1. The Republican Party turns out for EVERY vote. Primaries, local elections, midterms, you name it. Most dems show up once every four year and then get defeatist when things don’t immediately change. It took the Republicans YEARS to overturn RvW but it has been a long game goal of theirs. YEARS of voting, and you’re gonna opt out after one vote. Okay.
2. Primaries are when you vote for who you want. Elections are when you vote for who you can. If you’re not voting in the primary, you’re letting the moderate centrist do-nothing candidate win.

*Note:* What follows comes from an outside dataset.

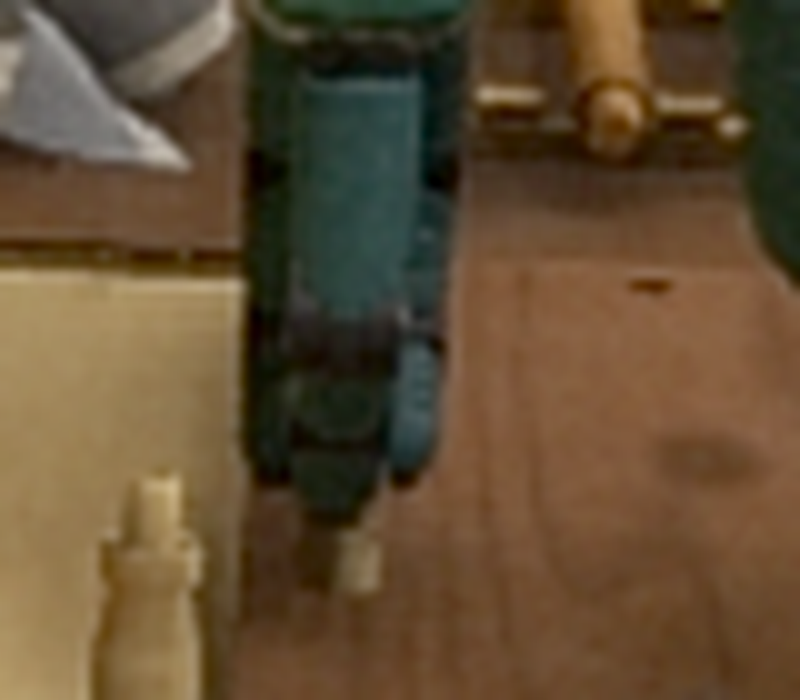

3. Local elections affect your daily life. That sherif in Texas who is refusing to enforce the abortion ban? Local election. Gerrymandering, voter suppression, so much of this is trickle up from local politics.
4. Call your damn representatives. Even if it feels hopeless. The gun control reform that just passed (as minimal as it is) was bipartisan because people showed their reps that they wanted change. Get vocal as a voter and prove courting your vote matters.
5. If someone in your area is running for office and needs votes, be a signature for them. Not everyone can afford to pay to run. You want to support better candidates, put your name behind them (only in your district and always read what you’re signing first).
6. The two party system is shit. We know that. But the democrats are a big tent housing a lot of different opinions and trying to cater to them all. Republicans are generally united in one mission of dismantling everything and protecting only their own. This is also why Dems don’t have the same type of “super majority” and can’t easily whip the same voting results. And anyone who thinks Obama had a super majority for enough time to codify roe does not understand politics. He had about 18 days of actual in-session time, split into two different sessions.
7. Purity politics isn’t going to get you anywhere. The candidate is a bus stop getting you closer to where you want to be. They’re not the end goal, and a smart voter knows that.
8. Voter suppression is huge in America. Help other voters register and get to the polls. It’s not always indifference keeping people from voting. Do something to help disenfranchised voters.
Let me repeat: The two party system is shit. We need to get rid of the electoral college. We need ranked choice voting. We need to get rid of Citizens United. Our country is an oligarchy. Always has been. Not denying that. But Living in these ideals of what we should be without creating any change now isn’t going to get you anywhere. Being defeatist and abstaining from the process is cutting off your own nose to spite your face. Its saying “the other team is scoring too many goals, so instead of playing, I’m just gonna sit on the sidelines. That’ll teach everyone.” No, you’re just gonna keep losing. Maybe, instead, vote in the primaries and choose better teammates.
Y’all kill me with these “hot takes.” They ain’t even half baked.
Now, if you want to talk about the other things we should be doing IN ADDITION TO voting, like general strikes, organizing, etc. Then that’s a different conversation we should also be having.